And any one of those things, people are going to start listening to doctors, economists, and generals again.
Except to play devil's advocate, we had a great recession.
And what happened?
People stopped trusting economists, right?
There are a lot of economists who don't focus on financial markets, but
who in fact said that were quite worried about
people stopped trusting economists.
I think they stopped trusting capitalists.
Yes.
Bankers.
There was a whole documentary about it.
Well, maybe.
I don't know if people ever had an idea in their mind about economists one way or the other to begin with.
Right, they don't know.
Maybe the people you hang out with.
But I'm talking about the regular rank and file.
I think they blamed banksters.
But I think there was
a lot of blowback against expertise, economic expertise, and particularly.
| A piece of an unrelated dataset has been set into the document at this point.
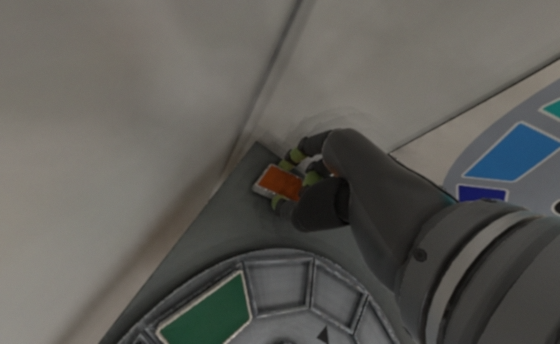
Well, because they say the bankers were experts and they told me I could afford it.
No, the banker is an expert the same way that a Lexis salesman is a Lexis expert who says, you can afford this car.
Right.
That's different than an economist saying, you know, running up your household debt to massive levels on a house, you know, that you shouldn't have bought in the first place is a bad idea.
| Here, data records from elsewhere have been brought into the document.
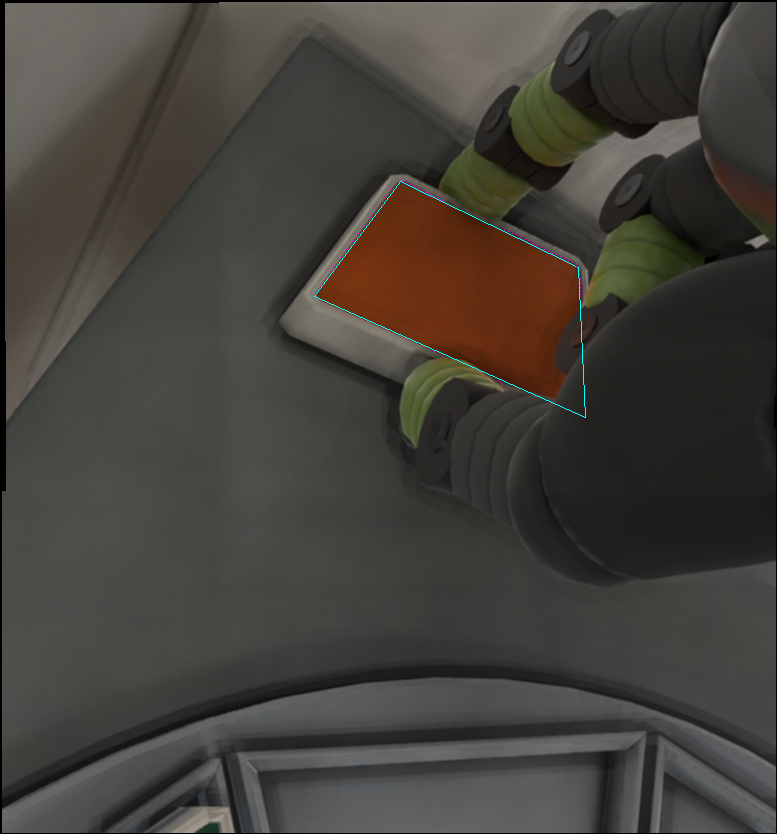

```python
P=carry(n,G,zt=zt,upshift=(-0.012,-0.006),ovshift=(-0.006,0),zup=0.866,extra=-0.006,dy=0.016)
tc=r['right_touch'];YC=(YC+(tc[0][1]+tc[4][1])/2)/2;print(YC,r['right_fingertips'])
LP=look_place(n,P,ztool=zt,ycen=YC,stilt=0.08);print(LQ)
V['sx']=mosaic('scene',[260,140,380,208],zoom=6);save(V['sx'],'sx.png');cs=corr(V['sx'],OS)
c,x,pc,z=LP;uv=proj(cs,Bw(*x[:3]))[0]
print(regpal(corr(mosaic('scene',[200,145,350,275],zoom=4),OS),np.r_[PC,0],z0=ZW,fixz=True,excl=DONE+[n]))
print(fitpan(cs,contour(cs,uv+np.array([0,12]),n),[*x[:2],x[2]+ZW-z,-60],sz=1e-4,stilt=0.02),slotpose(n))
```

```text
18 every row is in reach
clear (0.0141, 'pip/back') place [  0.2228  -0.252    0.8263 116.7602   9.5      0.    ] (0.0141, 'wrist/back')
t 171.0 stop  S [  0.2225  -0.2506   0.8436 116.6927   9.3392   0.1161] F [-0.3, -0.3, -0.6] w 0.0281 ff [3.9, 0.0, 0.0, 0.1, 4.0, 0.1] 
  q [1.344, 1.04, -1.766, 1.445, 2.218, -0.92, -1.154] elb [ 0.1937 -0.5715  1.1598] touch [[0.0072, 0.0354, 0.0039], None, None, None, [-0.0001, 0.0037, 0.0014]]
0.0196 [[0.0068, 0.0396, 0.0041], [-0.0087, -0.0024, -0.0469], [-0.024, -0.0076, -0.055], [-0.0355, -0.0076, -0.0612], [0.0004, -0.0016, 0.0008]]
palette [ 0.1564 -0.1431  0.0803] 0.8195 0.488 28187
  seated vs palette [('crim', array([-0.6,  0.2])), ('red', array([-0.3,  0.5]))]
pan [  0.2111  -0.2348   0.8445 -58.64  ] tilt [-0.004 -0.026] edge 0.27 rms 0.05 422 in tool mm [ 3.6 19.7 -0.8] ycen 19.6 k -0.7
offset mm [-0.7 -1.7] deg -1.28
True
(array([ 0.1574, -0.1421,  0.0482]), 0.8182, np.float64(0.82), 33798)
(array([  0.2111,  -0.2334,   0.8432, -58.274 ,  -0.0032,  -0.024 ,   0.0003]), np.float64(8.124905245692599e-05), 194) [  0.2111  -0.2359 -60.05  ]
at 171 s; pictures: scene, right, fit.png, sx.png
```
And they say, well, those guys don't know what it is.
But there was a lot of pushback against the Fed for example.
And the Fed made mistakes, but the Fed also bailed our asses out.
The experts let us down.
It did.
Yes.
Yeah, and I think Tom points that out in his book.
His book is great.
But what happened was the experts, the establishment politicians.
Not all experts.
Some economists said we're going off a cliff and we're inflating the bubble.
The collective society of experts, again, lower middle class people, middle class people feel that the establishment politicians abandoned them.
And that's why you've had this.
But politicians and experts are not the same people.
And this is the other problem.
I was a senior advisor to a senior politician.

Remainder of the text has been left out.